Song interpretation reflective of life and faith

I played piano at church on a Tuesday night at the end of November while other members of the congregation engaged in the draping of the greens. As my Christmas decorating at home is minimalist (Christmas tree, nativity set and stockings hung by the fireplace), I wasn’t a good candidate for decorating other places. Plus, I’ve less than zero interest in it.

As I went through a loose-leaf notebook of Christmas songs I’ve compiled over the years, I was struck by the vast mix of sacred and secular Christmas songs in my musician’s bag of tricks. Whether you’re commemorating Christ’s birth, commiserating snowfall or celebrating Santa, I’ve got you covered.

While I was playing for the merry sanctuary decorating team, one of the tinsel-stringers approached and commented I was finding notes he never knew existed in the church piano. I chose to take that as a compliment. Perhaps it was the blues rendition of “Santa Claus is Comin’ to Town” or the strident “Silent Night” arrangement that triggered his remark. Listeners frequently tell me they’ve never heard songs played the way I play them. Good. I think. I try to keep things musically interesting.

I don’t necessarily set out to be different, but it happens regularly. As I’ve more deeply committed myself to authenticity and becoming the best version of myself, many unexpected results have emerged. While I would like to take credit for them, and often have in the past, the real credit goes to God for the unique perspective and talents with which He has gifted me. Now that I’ve quit burying them from dread of their differentness, they’re taking on new life.

For years, people from various denominations have tried to recruit me to be their church pianist. You know, to lead the congregation in song and/or accompany the choir. But I have always declined, save being willing to fill in to help out periodically. Playing rote notes from a denominational hymnal is not my thing. So I knew to say “no.” It fell under the category of “capable, but not called.”
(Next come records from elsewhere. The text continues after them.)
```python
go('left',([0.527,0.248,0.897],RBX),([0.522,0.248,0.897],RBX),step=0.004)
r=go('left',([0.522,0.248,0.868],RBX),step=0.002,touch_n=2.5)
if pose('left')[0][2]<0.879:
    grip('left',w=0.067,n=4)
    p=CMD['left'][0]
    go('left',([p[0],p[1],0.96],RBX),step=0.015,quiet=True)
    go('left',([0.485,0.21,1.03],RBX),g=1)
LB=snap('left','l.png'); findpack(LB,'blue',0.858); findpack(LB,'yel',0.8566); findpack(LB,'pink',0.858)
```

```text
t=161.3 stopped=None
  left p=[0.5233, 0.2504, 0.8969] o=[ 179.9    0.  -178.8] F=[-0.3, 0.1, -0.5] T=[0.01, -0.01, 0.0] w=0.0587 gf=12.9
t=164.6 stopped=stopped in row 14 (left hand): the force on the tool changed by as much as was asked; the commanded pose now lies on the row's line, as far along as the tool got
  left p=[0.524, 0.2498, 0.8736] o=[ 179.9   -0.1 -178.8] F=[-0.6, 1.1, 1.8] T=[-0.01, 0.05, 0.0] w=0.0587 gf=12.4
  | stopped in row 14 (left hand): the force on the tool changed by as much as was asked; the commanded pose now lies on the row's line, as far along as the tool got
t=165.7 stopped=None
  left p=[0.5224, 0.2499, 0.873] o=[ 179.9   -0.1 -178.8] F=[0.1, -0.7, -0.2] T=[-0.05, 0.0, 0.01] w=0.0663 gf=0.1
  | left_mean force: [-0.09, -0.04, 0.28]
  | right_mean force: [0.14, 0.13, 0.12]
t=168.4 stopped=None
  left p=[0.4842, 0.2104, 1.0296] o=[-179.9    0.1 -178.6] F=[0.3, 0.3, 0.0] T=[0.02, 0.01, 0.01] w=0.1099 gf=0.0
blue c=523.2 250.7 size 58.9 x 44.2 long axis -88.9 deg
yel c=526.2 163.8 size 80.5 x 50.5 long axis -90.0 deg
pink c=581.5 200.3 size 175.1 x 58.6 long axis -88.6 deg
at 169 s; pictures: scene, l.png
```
Sure I could do it, but it’s not what I am supposed to be doing. No joy goes into it from me or flows out of it for others. One person’s joy is another’s drudgery. While I respect those who truly enjoy and excel at accompanying singers, for me, playing for the choir is like preaching to the choir. Not the best use of me. And certainly not His best for me. God has trained my sights on more difficult targets: those whose attention needs getting. Like He finally got mine.
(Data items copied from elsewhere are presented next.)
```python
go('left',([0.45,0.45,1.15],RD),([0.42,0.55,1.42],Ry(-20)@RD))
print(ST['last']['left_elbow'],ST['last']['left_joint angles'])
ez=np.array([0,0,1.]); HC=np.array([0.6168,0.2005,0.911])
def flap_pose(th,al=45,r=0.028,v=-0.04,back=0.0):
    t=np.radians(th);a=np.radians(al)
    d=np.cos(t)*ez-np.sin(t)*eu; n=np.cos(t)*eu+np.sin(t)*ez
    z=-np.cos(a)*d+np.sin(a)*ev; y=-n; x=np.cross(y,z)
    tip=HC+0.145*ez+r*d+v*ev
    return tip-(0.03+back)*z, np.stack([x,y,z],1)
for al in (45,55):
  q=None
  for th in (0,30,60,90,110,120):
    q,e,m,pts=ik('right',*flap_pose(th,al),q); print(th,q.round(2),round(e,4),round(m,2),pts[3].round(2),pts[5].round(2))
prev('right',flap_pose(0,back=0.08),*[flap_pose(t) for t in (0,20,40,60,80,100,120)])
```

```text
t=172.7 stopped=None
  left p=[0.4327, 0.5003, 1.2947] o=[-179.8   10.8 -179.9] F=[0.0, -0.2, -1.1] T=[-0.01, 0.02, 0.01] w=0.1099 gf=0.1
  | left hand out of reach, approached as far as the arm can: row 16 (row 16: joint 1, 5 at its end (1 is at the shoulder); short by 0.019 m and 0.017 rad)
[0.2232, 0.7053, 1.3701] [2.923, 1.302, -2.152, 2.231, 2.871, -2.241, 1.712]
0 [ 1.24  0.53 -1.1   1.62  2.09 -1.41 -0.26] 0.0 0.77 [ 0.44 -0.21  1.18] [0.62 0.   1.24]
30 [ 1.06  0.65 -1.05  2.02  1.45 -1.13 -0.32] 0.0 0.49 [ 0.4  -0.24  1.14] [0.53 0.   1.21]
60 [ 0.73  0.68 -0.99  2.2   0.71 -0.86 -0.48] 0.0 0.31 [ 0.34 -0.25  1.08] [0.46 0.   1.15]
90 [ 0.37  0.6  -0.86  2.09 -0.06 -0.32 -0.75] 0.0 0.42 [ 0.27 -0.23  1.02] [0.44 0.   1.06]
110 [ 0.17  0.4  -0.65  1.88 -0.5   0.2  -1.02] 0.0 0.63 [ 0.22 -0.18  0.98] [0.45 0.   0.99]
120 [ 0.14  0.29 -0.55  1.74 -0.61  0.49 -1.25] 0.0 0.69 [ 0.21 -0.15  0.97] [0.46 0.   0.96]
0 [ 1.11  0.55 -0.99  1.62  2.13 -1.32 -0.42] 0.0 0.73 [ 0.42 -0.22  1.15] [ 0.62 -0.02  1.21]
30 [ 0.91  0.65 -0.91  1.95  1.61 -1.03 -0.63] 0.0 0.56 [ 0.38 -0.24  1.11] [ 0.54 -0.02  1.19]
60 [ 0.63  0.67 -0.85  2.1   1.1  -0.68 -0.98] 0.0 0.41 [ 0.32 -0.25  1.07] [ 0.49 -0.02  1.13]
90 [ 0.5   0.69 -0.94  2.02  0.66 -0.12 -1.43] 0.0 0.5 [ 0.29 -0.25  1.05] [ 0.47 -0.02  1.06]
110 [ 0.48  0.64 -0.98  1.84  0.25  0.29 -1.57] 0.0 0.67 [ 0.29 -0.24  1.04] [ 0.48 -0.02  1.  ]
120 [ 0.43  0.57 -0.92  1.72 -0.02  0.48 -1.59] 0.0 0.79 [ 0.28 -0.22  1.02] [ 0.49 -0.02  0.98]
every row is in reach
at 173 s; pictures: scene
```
The God I worship is not the cheerful God of sunshine and rainbows depicted in the Sunday School coloring books. Nor is He the perpetually upbeat “Jesus loves me, yes I know” that we sang about in youth because the Bible told us so. That’s not to take away from the awesomeness of my God, but an important reminder that he’s got some purposeful expectations of me. He teaches me not through predictable lessons toward earning a good works gold star on a wall chart, but with spontaneous twists, turns, hard work and hard knocks based on which baser behaviors I exhibit.

My piano playing reflects my colorful relationship with the Lord. It’s not unfailingly pleasant and upbeat. Tempos change. Volumes fluctuate. Fingerings challenge. Accidentals ambush. Syncopated notes don’t always fall where you would expect. Or would like. It’s randomly patterned to alternate between pats on the back and kicks in the seat, depending on what attention needs to be gotten. Comfort meets dissonance. Bittersweet beautiful without any sugarcoating.

Chords are regularly augmented or diminished, with little thought. No single note action determines outcome, and therefore can’t be taken out of context. The combination of intention and intensity, as well as the notes that come before and after another note determine the rightness, wrongness or righteousness of a measure or a life’s measure. Subtle makes a big difference. A song’s not over until it’s over. Endings change.

When I play, I surrender all and challenge listeners to bring their own all to the altar. Nothing more. And certainly not less. It’s how I bless.